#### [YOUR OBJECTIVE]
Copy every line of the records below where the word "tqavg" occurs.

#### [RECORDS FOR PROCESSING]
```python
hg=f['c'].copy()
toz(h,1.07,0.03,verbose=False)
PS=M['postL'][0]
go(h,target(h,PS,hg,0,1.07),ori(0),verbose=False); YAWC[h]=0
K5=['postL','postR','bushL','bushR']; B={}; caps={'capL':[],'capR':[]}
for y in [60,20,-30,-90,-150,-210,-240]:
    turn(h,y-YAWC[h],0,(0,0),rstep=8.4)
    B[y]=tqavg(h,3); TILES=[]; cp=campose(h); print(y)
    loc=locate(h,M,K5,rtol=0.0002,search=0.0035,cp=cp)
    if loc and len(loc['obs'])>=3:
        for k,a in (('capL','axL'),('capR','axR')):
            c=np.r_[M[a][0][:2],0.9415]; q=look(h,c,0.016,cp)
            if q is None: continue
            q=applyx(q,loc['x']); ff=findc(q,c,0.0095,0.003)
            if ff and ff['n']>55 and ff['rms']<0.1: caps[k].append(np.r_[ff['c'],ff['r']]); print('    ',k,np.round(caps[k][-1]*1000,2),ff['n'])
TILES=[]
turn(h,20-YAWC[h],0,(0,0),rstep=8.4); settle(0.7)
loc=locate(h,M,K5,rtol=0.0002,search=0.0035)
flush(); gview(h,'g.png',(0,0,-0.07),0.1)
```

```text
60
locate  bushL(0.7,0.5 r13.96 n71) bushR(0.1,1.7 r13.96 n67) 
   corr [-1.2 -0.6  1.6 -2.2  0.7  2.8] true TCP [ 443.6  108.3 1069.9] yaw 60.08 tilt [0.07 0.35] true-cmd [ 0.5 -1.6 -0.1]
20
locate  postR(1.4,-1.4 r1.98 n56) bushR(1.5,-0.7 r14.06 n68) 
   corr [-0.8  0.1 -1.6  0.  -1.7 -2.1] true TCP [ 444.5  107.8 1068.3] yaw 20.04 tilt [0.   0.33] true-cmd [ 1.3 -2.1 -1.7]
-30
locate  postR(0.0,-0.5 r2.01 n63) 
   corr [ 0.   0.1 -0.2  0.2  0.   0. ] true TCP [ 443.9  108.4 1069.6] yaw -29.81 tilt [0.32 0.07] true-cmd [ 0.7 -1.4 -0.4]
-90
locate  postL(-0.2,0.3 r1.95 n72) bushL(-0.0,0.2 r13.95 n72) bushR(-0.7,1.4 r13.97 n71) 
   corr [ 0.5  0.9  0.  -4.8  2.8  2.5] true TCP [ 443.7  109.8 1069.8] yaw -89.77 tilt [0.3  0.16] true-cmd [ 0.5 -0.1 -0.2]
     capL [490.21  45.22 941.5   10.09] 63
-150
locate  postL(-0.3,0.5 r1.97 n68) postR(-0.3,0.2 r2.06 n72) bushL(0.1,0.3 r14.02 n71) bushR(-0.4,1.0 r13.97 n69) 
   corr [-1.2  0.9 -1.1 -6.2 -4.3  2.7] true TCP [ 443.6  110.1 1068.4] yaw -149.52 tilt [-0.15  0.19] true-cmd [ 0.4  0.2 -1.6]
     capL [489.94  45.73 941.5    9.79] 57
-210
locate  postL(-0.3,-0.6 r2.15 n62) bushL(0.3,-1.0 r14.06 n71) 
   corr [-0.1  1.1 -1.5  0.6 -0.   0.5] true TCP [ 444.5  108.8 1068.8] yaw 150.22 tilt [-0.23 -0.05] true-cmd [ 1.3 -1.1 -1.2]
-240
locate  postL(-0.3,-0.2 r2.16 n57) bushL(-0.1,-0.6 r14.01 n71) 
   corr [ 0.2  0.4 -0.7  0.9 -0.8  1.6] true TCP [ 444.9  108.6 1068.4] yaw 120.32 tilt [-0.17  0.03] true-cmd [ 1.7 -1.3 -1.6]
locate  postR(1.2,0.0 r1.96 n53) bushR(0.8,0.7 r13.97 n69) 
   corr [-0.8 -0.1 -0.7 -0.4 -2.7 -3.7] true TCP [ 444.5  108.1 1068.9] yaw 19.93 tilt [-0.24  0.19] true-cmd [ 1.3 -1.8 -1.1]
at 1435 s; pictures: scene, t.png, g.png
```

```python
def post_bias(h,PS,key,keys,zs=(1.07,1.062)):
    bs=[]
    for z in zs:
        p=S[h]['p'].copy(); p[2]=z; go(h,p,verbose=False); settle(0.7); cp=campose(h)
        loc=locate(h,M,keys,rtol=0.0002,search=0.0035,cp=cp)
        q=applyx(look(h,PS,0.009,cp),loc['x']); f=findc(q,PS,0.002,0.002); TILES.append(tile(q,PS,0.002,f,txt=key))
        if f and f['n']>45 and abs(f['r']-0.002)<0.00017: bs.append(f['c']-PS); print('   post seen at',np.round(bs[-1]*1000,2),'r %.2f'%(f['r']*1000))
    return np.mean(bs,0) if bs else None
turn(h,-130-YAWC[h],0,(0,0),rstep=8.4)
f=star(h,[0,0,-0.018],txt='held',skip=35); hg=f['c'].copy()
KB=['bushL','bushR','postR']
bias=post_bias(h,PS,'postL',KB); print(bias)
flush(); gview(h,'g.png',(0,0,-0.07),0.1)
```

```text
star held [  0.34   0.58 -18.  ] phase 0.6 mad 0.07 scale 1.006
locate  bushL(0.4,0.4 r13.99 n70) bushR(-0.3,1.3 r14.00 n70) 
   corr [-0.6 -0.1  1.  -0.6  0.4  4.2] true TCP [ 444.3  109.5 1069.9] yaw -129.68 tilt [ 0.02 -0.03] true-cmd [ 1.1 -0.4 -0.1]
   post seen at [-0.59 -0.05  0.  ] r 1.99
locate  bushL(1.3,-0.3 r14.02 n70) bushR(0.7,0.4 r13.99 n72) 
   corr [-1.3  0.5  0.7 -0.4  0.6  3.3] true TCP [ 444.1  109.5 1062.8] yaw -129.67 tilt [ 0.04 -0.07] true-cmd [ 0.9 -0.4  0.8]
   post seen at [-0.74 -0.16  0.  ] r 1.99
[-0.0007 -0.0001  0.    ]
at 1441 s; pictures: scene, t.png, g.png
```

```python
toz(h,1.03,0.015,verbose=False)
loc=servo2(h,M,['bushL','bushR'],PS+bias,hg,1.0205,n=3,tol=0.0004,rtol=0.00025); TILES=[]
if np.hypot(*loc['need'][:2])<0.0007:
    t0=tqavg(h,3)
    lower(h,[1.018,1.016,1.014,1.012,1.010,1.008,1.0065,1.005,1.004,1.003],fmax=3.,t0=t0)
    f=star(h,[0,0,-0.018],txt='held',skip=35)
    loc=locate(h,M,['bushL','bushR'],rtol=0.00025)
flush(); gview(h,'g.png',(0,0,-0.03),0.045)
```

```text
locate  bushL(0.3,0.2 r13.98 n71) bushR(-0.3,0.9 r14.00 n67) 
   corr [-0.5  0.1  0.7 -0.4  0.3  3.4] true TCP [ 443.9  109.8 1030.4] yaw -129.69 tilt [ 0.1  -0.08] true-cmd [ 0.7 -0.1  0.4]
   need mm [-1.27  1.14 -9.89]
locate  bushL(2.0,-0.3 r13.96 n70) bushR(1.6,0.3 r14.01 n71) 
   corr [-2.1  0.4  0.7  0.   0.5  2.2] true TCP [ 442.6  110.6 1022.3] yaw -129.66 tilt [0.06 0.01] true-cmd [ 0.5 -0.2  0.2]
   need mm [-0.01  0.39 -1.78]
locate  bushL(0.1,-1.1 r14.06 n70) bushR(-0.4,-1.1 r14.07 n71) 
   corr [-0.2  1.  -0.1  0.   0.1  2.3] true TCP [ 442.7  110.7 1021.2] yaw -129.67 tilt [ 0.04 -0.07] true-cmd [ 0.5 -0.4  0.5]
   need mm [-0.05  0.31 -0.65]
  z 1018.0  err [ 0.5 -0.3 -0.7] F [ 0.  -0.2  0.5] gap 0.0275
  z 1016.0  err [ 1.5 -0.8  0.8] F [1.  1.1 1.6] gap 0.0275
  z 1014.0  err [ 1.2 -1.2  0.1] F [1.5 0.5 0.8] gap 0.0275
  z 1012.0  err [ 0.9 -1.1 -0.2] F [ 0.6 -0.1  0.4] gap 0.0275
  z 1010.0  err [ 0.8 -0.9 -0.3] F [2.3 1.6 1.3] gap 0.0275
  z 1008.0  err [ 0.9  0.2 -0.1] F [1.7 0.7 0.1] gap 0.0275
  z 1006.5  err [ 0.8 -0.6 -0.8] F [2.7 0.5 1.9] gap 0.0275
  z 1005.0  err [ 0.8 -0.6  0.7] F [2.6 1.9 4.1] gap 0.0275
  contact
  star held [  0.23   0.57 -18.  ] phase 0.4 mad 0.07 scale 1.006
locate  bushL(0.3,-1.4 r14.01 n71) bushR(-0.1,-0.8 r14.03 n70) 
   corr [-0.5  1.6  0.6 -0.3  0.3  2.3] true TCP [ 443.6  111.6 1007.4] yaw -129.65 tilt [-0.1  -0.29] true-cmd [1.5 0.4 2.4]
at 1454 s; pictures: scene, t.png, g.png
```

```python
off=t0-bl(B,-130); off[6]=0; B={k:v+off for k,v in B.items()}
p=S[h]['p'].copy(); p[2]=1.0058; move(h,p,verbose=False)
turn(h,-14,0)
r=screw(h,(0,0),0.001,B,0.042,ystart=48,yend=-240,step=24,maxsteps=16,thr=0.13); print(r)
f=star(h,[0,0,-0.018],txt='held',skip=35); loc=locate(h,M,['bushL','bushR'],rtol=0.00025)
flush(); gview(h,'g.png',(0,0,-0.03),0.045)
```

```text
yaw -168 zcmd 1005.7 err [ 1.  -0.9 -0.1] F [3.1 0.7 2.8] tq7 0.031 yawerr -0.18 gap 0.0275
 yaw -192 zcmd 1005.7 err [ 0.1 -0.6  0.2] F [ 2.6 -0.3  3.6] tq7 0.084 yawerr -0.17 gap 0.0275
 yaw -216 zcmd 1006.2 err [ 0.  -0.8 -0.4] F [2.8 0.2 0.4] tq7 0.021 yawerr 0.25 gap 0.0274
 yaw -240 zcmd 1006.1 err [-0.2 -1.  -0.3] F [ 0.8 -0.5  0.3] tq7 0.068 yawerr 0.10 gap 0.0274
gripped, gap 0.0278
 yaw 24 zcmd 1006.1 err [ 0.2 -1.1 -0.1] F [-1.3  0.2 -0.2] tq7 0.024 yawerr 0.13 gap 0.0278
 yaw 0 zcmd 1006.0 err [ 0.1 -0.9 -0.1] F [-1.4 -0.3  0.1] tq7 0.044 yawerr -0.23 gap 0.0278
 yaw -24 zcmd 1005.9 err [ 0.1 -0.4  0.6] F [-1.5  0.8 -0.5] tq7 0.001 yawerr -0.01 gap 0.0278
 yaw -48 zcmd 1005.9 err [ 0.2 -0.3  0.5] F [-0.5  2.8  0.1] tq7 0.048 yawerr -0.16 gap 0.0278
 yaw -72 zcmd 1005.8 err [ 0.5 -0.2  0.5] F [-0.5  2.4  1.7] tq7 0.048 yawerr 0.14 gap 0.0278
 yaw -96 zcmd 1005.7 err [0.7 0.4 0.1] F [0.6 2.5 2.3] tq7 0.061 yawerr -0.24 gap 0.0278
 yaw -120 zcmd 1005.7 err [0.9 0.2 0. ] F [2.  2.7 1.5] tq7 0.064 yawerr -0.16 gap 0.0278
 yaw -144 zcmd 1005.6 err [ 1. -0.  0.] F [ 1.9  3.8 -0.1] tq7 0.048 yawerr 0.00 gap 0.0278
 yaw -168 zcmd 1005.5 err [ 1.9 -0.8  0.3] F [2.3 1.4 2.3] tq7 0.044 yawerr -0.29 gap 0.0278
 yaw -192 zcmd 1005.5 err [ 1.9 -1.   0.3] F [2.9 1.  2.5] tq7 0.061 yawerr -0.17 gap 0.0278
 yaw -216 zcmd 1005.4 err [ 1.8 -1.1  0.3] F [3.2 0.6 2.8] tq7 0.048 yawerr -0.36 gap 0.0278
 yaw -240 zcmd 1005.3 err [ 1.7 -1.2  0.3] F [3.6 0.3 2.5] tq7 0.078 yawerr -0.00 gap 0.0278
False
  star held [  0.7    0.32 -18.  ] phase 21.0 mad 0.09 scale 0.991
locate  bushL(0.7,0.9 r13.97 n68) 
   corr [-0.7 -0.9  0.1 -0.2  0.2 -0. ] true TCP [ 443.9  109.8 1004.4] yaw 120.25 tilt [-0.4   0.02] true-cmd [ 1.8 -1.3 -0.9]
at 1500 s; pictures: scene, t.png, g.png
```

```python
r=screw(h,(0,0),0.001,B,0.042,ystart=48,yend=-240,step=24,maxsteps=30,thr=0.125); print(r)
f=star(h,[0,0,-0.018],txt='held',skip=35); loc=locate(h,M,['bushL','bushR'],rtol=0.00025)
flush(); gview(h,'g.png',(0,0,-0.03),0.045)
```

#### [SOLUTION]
    B[y]=tqavg(h,3); TILES=[]; cp=campose(h); print(y)
    t0=tqavg(h,3)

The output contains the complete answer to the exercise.